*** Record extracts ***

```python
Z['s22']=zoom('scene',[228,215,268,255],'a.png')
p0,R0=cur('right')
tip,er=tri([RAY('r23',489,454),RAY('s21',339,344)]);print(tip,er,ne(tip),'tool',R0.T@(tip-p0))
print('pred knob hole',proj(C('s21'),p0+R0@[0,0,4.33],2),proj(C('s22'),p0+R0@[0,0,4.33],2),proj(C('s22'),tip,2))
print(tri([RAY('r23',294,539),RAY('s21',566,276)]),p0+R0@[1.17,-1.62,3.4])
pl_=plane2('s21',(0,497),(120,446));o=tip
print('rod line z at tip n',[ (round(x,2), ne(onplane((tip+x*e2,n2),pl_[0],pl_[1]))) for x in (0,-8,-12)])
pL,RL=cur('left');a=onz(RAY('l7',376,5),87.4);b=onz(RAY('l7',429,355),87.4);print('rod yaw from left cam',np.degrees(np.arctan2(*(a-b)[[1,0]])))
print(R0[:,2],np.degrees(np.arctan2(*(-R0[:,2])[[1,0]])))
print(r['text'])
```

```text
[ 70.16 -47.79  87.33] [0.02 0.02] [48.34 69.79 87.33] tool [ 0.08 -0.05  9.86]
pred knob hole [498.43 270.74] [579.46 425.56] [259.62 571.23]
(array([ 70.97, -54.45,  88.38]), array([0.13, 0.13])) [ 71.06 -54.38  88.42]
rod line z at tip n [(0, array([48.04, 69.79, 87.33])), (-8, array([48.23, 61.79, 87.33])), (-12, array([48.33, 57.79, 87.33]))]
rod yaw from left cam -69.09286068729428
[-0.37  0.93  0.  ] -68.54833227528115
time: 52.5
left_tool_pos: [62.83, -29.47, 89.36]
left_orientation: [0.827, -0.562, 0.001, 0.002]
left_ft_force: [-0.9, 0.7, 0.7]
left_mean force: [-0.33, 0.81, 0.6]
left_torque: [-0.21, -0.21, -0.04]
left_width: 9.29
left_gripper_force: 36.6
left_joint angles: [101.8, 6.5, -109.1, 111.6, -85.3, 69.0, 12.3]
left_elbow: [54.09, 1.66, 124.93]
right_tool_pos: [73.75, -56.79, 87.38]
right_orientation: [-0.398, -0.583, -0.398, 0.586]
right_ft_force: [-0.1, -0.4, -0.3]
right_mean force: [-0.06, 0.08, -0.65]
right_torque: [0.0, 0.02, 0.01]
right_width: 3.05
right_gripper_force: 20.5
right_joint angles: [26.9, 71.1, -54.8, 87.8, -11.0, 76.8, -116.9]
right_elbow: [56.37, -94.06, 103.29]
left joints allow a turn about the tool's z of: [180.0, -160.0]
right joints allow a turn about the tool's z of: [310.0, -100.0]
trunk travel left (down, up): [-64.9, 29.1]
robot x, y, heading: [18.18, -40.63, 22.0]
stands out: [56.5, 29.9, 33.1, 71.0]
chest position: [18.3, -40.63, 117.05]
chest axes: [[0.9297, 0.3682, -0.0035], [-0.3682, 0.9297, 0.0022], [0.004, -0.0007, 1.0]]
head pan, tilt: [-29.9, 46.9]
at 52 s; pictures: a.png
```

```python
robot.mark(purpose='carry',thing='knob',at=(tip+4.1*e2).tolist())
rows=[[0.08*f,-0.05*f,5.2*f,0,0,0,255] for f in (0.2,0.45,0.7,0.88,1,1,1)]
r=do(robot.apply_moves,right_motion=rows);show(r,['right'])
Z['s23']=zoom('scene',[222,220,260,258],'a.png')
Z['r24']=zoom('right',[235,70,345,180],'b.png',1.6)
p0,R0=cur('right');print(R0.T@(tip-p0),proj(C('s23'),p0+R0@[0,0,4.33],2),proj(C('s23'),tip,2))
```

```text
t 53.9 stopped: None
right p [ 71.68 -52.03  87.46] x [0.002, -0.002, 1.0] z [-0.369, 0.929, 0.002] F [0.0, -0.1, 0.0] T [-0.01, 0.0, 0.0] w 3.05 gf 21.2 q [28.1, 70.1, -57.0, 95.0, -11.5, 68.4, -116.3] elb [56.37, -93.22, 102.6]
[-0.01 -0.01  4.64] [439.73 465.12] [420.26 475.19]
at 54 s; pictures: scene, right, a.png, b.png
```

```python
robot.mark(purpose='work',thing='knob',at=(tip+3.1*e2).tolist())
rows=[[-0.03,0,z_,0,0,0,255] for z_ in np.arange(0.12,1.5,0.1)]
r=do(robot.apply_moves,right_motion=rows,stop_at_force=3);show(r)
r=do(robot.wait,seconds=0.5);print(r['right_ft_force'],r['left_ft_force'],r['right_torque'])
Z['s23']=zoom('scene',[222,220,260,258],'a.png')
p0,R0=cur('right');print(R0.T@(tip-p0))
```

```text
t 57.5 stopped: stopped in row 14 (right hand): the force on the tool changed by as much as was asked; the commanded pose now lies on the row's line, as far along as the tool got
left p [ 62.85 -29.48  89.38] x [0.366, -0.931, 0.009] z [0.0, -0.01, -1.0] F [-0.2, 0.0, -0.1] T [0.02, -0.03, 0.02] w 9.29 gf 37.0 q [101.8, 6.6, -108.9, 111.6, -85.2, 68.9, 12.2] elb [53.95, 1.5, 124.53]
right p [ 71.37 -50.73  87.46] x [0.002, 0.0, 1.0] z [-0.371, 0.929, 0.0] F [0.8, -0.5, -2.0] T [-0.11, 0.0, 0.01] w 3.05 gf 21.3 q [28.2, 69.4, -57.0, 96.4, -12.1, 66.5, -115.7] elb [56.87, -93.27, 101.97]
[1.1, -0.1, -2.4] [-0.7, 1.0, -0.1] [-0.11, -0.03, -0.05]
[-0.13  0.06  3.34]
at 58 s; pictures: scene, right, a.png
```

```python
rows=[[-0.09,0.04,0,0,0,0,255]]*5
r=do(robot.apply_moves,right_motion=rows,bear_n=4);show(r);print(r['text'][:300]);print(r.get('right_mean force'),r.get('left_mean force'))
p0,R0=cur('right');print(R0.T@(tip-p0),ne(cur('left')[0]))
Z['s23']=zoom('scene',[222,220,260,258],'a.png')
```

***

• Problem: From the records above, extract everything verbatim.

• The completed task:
```python
Z['s22']=zoom('scene',[228,215,268,255],'a.png')
p0,R0=cur('right')
tip,er=tri([RAY('r23',489,454),RAY('s21',339,344)]);print(tip,er,ne(tip),'tool',R0.T@(tip-p0))
print('pred knob hole',proj(C('s21'),p0+R0@[0,0,4.33],2),proj(C('s22'),p0+R0@[0,0,4.33],2),proj(C('s22'),tip,2))
print(tri([RAY('r23',294,539),RAY('s21',566,276)]),p0+R0@[1.17,-1.62,3.4])
pl_=plane2('s21',(0,497),(120,446));o=tip
print('rod line z at tip n',[ (round(x,2), ne(onplane((tip+x*e2,n2),pl_[0],pl_[1]))) for x in (0,-8,-12)])
pL,RL=cur('left');a=onz(RAY('l7',376,5),87.4);b=onz(RAY('l7',429,355),87.4);print('rod yaw from left cam',np.degrees(np.arctan2(*(a-b)[[1,0]])))
print(R0[:,2],np.degrees(np.arctan2(*(-R0[:,2])[[1,0]])))
print(r['text'])
```

```text
[ 70.16 -47.79  87.33] [0.02 0.02] [48.34 69.79 87.33] tool [ 0.08 -0.05  9.86]
pred knob hole [498.43 270.74] [579.46 425.56] [259.62 571.23]
(array([ 70.97, -54.45,  88.38]), array([0.13, 0.13])) [ 71.06 -54.38  88.42]
rod line z at tip n [(0, array([48.04, 69.79, 87.33])), (-8, array([48.23, 61.79, 87.33])), (-12, array([48.33, 57.79, 87.33]))]
rod yaw from left cam -69.09286068729428
[-0.37  0.93  0.  ] -68.54833227528115
time: 52.5
left_tool_pos: [62.83, -29.47, 89.36]
left_orientation: [0.827, -0.562, 0.001, 0.002]
left_ft_force: [-0.9, 0.7, 0.7]
left_mean force: [-0.33, 0.81, 0.6]
left_torque: [-0.21, -0.21, -0.04]
left_width: 9.29
left_gripper_force: 36.6
left_joint angles: [101.8, 6.5, -109.1, 111.6, -85.3, 69.0, 12.3]
left_elbow: [54.09, 1.66, 124.93]
right_tool_pos: [73.75, -56.79, 87.38]
right_orientation: [-0.398, -0.583, -0.398, 0.586]
right_ft_force: [-0.1, -0.4, -0.3]
right_mean force: [-0.06, 0.08, -0.65]
right_torque: [0.0, 0.02, 0.01]
right_width: 3.05
right_gripper_force: 20.5
right_joint angles: [26.9, 71.1, -54.8, 87.8, -11.0, 76.8, -116.9]
right_elbow: [56.37, -94.06, 103.29]
left joints allow a turn about the tool's z of: [180.0, -160.0]
right joints allow a turn about the tool's z of: [310.0, -100.0]
trunk travel left (down, up): [-64.9, 29.1]
robot x, y, heading: [18.18, -40.63, 22.0]
stands out: [56.5, 29.9, 33.1, 71.0]
chest position: [18.3, -40.63, 117.05]
chest axes: [[0.9297, 0.3682, -0.0035], [-0.3682, 0.9297, 0.0022], [0.004, -0.0007, 1.0]]
head pan, tilt: [-29.9, 46.9]
at 52 s; pictures: a.png
```

```python
robot.mark(purpose='carry',thing='knob',at=(tip+4.1*e2).tolist())
rows=[[0.08*f,-0.05*f,5.2*f,0,0,0,255] for f in (0.2,0.45,0.7,0.88,1,1,1)]
r=do(robot.apply_moves,right_motion=rows);show(r,['right'])
Z['s23']=zoom('scene',[222,220,260,258],'a.png')
Z['r24']=zoom('right',[235,70,345,180],'b.png',1.6)
p0,R0=cur('right');print(R0.T@(tip-p0),proj(C('s23'),p0+R0@[0,0,4.33],2),proj(C('s23'),tip,2))
```

```text
t 53.9 stopped: None
right p [ 71.68 -52.03  87.46] x [0.002, -0.002, 1.0] z [-0.369, 0.929, 0.002] F [0.0, -0.1, 0.0] T [-0.01, 0.0, 0.0] w 3.05 gf 21.2 q [28.1, 70.1, -57.0, 95.0, -11.5, 68.4, -116.3] elb [56.37, -93.22, 102.6]
[-0.01 -0.01  4.64] [439.73 465.12] [420.26 475.19]
at 54 s; pictures: scene, right, a.png, b.png
```

```python
robot.mark(purpose='work',thing='knob',at=(tip+3.1*e2).tolist())
rows=[[-0.03,0,z_,0,0,0,255] for z_ in np.arange(0.12,1.5,0.1)]
r=do(robot.apply_moves,right_motion=rows,stop_at_force=3);show(r)
r=do(robot.wait,seconds=0.5);print(r['right_ft_force'],r['left_ft_force'],r['right_torque'])
Z['s23']=zoom('scene',[222,220,260,258],'a.png')
p0,R0=cur('right');print(R0.T@(tip-p0))
```

```text
t 57.5 stopped: stopped in row 14 (right hand): the force on the tool changed by as much as was asked; the commanded pose now lies on the row's line, as far along as the tool got
left p [ 62.85 -29.48  89.38] x [0.366, -0.931, 0.009] z [0.0, -0.01, -1.0] F [-0.2, 0.0, -0.1] T [0.02, -0.03, 0.02] w 9.29 gf 37.0 q [101.8, 6.6, -108.9, 111.6, -85.2, 68.9, 12.2] elb [53.95, 1.5, 124.53]
right p [ 71.37 -50.73  87.46] x [0.002, 0.0, 1.0] z [-0.371, 0.929, 0.0] F [0.8, -0.5, -2.0] T [-0.11, 0.0, 0.01] w 3.05 gf 21.3 q [28.2, 69.4, -57.0, 96.4, -12.1, 66.5, -115.7] elb [56.87, -93.27, 101.97]
[1.1, -0.1, -2.4] [-0.7, 1.0, -0.1] [-0.11, -0.03, -0.05]
[-0.13  0.06  3.34]
at 58 s; pictures: scene, right, a.png
```

```python
rows=[[-0.09,0.04,0,0,0,0,255]]*5
r=do(robot.apply_moves,right_motion=rows,bear_n=4);show(r);print(r['text'][:300]);print(r.get('right_mean force'),r.get('left_mean force'))
p0,R0=cur('right');print(R0.T@(tip-p0),ne(cur('left')[0]))
Z['s23']=zoom('scene',[222,220,260,258],'a.png')
```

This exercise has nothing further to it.